Understanding mass violence

REVATI LAUL

back to issue

THERE’S an unforgettable and controversial scene from the 1993 Spanish film, ‘Kika’ that plays out in my head over and over when I look around at the media I consume and also produce. Kika, in this otherwise forgettable Almodovar film, is being raped by a convict who has escaped from prison. Her lover watches from an apartment window across the street, through a telescope. And a one-woman media voyeur turns up on the scene dressed in black leather, with a camera attached to her forehead. She wants a piece of the action for her crime show called ‘Today’s Worst’.

The Almodovar film laughs at what we consume as it holds up a dark mirror, but it isn’t as easy to shrug off the consumptive gloating as it may seem. How do you report mass violence without describing its horror? Is there something terrifying and mesmerizing that makes us turn to stories of violence? As a reporter, I am guilty of consuming stories of violence and producing them. And over time, I realized, the stories were often clones of each other as they became less and less instructive of what was really going on. As I was scrambling helplessly for a way out, the answer presented itself to me by accident.

I was tracking stories of violence from the 2002 anti-Muslim massacres, when I came across a man who surprised me.
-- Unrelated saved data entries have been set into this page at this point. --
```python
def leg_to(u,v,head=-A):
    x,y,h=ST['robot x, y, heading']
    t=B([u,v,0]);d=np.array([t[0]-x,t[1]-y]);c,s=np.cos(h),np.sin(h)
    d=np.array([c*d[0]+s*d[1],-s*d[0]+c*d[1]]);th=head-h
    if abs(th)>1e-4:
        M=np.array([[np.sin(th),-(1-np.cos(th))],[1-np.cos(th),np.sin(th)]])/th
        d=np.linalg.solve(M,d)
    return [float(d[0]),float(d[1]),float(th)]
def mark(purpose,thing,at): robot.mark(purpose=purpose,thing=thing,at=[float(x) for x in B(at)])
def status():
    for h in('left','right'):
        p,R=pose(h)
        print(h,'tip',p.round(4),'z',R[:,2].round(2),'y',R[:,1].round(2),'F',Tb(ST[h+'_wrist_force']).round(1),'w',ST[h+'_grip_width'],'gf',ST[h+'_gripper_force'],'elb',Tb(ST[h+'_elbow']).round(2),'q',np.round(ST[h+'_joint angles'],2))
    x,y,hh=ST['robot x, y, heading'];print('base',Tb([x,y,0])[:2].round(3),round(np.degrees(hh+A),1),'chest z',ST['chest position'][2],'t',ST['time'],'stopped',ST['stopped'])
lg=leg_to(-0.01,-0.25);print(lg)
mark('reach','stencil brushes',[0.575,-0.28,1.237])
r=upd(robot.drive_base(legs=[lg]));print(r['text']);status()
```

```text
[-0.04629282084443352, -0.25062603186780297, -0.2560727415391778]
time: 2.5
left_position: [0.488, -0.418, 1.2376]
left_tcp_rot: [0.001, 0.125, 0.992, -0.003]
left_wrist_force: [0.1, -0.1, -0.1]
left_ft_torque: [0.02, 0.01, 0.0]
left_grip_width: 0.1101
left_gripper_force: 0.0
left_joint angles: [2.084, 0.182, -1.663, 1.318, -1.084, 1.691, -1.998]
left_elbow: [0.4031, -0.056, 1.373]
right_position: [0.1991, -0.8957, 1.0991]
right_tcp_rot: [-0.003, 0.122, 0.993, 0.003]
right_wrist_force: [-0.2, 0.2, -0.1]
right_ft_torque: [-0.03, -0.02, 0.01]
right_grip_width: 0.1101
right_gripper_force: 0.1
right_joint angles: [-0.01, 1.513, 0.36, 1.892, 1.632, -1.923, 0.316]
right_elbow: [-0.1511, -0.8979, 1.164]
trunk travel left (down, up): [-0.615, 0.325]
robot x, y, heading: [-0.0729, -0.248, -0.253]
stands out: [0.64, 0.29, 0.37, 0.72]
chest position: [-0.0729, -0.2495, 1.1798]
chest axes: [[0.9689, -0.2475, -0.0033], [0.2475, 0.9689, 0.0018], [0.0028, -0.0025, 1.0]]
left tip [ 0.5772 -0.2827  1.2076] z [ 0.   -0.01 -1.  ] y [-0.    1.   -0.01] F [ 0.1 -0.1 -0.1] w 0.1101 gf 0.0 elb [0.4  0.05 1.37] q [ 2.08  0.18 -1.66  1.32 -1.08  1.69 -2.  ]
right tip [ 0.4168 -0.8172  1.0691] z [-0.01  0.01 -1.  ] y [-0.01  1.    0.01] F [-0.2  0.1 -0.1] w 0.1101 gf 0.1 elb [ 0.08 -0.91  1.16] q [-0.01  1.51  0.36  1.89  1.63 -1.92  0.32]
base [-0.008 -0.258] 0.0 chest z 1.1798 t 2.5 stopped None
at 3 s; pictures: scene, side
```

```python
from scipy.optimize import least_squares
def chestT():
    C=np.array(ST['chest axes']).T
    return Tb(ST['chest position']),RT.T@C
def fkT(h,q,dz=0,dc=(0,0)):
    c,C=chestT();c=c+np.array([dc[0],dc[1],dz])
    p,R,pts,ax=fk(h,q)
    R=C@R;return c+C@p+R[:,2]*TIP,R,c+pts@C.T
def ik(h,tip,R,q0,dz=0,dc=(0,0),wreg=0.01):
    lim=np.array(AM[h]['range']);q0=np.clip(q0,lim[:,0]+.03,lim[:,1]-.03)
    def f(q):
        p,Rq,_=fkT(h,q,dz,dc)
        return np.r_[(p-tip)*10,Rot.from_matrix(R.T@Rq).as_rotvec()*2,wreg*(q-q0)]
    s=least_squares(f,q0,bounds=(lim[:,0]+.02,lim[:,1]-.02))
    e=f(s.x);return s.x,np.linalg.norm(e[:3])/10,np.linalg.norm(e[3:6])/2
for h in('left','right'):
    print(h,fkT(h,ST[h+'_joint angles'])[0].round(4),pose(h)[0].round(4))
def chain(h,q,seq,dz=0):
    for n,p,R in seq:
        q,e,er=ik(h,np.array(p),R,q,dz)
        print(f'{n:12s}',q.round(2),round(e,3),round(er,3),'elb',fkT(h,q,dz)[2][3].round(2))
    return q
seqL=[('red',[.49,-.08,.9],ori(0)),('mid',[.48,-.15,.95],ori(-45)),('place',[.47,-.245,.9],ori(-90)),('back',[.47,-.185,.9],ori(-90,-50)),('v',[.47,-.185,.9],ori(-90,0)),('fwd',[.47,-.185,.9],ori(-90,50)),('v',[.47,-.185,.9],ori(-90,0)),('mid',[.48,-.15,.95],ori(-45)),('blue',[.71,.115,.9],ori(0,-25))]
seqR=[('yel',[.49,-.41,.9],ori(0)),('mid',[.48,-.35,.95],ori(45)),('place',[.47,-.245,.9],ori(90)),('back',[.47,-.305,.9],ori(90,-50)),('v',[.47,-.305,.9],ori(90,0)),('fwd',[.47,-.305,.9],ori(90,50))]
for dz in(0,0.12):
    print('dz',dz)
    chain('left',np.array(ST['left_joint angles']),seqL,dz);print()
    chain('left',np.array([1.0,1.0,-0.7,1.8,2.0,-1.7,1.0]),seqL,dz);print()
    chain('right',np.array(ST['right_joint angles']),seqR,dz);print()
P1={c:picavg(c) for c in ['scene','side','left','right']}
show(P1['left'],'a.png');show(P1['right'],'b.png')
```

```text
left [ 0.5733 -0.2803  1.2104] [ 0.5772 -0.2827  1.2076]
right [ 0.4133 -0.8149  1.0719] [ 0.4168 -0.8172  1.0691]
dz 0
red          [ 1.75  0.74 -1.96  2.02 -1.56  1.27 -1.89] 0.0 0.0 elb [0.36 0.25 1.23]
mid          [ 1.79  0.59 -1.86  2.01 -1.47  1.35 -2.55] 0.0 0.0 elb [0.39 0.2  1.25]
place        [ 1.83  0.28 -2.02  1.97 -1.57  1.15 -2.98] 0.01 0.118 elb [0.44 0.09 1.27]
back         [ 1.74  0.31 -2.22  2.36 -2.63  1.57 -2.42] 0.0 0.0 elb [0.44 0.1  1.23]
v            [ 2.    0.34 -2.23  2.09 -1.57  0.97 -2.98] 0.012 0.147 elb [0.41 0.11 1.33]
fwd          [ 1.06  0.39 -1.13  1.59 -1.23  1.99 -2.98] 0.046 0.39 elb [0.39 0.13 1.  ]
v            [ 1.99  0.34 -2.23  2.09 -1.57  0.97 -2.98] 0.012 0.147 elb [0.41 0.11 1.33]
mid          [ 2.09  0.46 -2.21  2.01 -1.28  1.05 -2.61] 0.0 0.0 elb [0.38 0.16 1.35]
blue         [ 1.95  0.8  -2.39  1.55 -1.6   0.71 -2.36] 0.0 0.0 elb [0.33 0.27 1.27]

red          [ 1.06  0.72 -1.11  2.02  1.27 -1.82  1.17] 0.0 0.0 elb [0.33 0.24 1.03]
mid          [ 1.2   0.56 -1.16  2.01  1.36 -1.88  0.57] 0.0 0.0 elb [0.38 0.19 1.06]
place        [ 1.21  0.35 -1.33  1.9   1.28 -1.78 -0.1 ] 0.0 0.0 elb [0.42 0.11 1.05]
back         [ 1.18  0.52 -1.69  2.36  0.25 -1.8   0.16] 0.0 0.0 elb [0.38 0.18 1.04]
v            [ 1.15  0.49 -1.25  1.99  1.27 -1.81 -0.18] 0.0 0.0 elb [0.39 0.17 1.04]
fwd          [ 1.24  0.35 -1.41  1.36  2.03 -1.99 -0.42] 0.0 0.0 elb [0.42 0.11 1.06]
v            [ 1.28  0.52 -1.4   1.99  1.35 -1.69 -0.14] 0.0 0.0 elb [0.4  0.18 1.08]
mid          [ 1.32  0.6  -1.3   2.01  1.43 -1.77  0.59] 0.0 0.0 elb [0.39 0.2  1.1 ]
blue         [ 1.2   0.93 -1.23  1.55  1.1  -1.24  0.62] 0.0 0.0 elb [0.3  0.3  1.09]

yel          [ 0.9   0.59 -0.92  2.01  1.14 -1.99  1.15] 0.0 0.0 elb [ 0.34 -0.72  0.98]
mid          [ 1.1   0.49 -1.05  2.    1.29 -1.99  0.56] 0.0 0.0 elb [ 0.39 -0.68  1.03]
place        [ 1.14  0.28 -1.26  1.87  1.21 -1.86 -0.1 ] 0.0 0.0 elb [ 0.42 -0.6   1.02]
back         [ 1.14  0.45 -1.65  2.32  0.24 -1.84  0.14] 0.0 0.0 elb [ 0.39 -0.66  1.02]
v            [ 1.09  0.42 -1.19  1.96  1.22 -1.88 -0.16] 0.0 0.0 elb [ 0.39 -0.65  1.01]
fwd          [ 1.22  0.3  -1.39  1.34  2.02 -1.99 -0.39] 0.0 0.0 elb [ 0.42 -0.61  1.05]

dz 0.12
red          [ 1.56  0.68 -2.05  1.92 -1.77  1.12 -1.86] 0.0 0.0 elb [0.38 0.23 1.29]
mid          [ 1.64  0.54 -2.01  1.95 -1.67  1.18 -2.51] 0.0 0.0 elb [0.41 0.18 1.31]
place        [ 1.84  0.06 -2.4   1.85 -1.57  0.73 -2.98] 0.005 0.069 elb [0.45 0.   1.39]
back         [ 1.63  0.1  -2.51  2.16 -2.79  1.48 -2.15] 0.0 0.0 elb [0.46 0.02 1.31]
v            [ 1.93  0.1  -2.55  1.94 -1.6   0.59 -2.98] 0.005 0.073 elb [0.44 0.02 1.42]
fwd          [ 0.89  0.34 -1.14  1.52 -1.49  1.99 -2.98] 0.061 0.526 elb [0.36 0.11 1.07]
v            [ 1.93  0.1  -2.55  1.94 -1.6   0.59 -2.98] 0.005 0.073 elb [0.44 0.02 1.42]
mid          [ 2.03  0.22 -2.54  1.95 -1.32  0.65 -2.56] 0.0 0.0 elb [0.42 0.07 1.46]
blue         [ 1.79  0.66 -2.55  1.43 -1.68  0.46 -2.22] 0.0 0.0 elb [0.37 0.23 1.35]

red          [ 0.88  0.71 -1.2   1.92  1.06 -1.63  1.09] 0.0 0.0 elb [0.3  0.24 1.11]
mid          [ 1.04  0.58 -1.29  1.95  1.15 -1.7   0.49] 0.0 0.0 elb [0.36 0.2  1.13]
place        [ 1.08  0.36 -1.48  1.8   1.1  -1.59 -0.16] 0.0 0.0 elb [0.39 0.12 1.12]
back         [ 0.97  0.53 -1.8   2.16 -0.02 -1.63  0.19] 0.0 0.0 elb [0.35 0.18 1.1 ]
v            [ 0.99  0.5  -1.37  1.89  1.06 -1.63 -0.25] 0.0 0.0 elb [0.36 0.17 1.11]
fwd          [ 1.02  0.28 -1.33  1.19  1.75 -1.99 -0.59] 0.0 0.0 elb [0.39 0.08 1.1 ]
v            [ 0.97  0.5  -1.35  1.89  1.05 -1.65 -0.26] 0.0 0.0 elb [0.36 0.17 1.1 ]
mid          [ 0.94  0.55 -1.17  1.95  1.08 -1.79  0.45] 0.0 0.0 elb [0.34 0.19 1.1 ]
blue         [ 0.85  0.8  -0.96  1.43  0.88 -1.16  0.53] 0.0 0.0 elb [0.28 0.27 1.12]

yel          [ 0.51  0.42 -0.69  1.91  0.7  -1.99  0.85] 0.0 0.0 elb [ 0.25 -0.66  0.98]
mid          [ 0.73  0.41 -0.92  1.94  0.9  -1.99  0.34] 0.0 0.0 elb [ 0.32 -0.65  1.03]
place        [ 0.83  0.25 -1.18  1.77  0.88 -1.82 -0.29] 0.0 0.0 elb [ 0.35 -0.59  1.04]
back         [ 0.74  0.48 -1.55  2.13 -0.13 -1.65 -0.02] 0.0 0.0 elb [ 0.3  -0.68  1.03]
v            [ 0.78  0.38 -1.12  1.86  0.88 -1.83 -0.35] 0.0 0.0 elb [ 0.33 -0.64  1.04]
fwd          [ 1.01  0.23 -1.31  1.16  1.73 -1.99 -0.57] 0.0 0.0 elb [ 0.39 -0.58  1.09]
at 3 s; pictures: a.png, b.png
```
He had been a voyeur in 2002 – on the side of the mob. He had cheered on along with his friends, as Muslims were being attacked all around. After the violence abated, this man got a job to help rehabilitate victims. He was getting paid to help resuscitate the very people whose destruction he had stood back and tacitly supported.

It disturbed him greatly, this job. It exposed him for the first time to people that he had until this time only mythologized as the ‘other’. The Satanic people, the fanatics, the jihadis. Now that he worked with them, he saw how much like him they were and it was an impossible place to be. The violence of 2002 began to be broken up in this man’s mind into its infinitesimal parts – the everyday acts we all commit that eventually lead to the weakening of minorities, weakening of systems of justice and delivery of equal rights. He looked at the people with lost limbs and missing children, homeless in relief camps and saw himself, through the glass, darkly. His work made him cross that comfortable threshold between ‘us’ and ‘them’ and break it completely.

 

When I first met him, I was stumped. Could hate that was handed down as Hindu inheritance over so many generations actually change? I had not thought it possible at all, and in refusing to see hate as shape-shifting, I was guilty of fixing it. The trauma and journey of self-discovery this man put himself through as he moved over from the side of Hindu fanatics to become a left-liberal atheist, was unexpected. It gave me a new way of seeing. Violence was not static. But in order to see the movement within, I had to put on Gujarati eyes. I had to sit inside the firmament and look well past the hideousness of the crimes committed. At the entire spectrum of people from sympathizers of the mob, to its silent supporters, and join the dots from all of them to myself.

I realized how difficult this task was going to be when I was exposed to people who played a central role in committing preposterous acts of violence. I met people that had led lynch mobs, and others who had raped and killed women and children. How would I be able to get past the horrendousness of these acts to look at them from the inside out? The disturbing thing was that once I looked long and hard from the inside out, I could see where they were coming from.

 

Let me start with the story of Suresh Jadeja, convicted of raping women and killing the foetus of a pregnant woman as part of a mob of a few thousand Hindus in the Muslim colony of Naroda Patiya in Ahmedabad. Suresh’s spirit was broken when he was a little boy who looked up to his father. A father who was cruel, insensitive and dismissive of his son because he limped. He had a bad leg. Suresh grew up listening to his father say over and over that the deformed boy was not and could not possibly be his son. Rejection at such a young age began to fester inside Suresh and led him to give vent to his anger in small ways. These cascaded quickly into constant acting out, his only recourse over time. Not everyone who has a terrible father turns into a mass murderer. But when you dig the back story of someone who has committed crimes as heinous as Suresh, chances are that you will find a history of intolerable cruelty.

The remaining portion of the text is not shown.